The importance of conversations about what knowledge is and how we can and should work with knowledge can be seen in the increasing use of words like epistemic knowledge (Organisation for Economic Cooperation and Development), epistemic agents (Universities Council for the Education of Teachers) and epistemic insight (Epistemic Insight initiative).

These and related issues are hot topics of debate among members of the BERG (the Biology Education Research Group) who are exploring what Artificial Intelligence means for the future of biology and for the future of biology education. The days when students’ learning happened only on a physical campus with separate zones and buildings for the sciences and other disciplines seem to be fading into history. So will knowledge continue to be organised in disciplines as we look into the future? And are there ways to use digital spaces to innovate new multidisciplinary methods and create cross-disciplinary teams – without losing some of the integrity of how disciplines work?

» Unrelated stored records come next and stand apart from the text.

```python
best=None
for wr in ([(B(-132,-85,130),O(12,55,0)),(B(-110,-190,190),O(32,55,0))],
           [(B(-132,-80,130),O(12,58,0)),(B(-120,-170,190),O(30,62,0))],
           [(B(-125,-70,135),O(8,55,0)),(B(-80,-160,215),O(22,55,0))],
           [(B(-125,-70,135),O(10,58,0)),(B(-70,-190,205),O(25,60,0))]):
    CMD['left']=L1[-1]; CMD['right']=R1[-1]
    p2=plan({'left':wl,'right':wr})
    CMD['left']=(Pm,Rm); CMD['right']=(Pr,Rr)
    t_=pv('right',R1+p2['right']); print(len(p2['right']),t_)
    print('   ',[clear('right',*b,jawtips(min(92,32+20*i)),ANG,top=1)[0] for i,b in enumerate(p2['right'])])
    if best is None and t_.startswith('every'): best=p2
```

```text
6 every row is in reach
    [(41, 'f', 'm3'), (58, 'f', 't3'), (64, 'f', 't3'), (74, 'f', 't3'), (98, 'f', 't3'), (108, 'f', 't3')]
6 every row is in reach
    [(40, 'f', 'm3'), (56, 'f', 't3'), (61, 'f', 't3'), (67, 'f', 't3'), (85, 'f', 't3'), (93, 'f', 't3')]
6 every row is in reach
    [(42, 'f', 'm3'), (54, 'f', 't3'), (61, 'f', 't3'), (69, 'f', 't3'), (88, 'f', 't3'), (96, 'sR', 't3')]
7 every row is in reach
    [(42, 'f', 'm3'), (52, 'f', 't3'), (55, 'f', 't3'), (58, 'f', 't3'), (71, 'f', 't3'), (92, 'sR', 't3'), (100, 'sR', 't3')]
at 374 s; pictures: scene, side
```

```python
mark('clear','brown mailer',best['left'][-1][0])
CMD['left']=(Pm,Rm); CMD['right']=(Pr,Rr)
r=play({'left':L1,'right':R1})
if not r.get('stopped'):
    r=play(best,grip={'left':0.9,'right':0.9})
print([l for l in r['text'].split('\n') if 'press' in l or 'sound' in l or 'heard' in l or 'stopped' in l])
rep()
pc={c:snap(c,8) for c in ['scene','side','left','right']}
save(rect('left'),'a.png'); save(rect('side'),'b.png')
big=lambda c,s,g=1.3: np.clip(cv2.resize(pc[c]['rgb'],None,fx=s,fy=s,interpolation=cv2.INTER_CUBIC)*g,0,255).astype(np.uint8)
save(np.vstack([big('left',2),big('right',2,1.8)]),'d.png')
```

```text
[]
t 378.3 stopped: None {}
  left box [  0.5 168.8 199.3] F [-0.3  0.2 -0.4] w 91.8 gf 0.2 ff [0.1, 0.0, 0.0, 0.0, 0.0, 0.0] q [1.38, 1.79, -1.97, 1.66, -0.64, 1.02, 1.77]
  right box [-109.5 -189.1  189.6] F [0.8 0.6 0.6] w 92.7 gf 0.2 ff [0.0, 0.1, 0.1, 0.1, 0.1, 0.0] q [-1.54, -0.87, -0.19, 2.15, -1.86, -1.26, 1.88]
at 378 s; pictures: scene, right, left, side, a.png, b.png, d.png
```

A focus on developing students’ epistemic insight, appreciation of Big Questions and multidisciplinary ways of working to help students thrive in a rapidly changing world finds resonance in the Royal Society of Biology’s Evolving 5-19 Biology: recommendation and framework for 5-19 biology curricula (2021). It highlights the connectedness of knowledge through three dimensions covering big questions in biology – practices of biology, concepts of biology and applications of biology considering the preferred questions and methods of biology and the relationships between biology and other disciplines (www.rsb.org.uk/curriculum).

All in all, it’s a timely moment for the Journal of Biology Education to be encouraging conversations about the Future of Knowledge and we’re grateful for the opportunity to share our reflections too!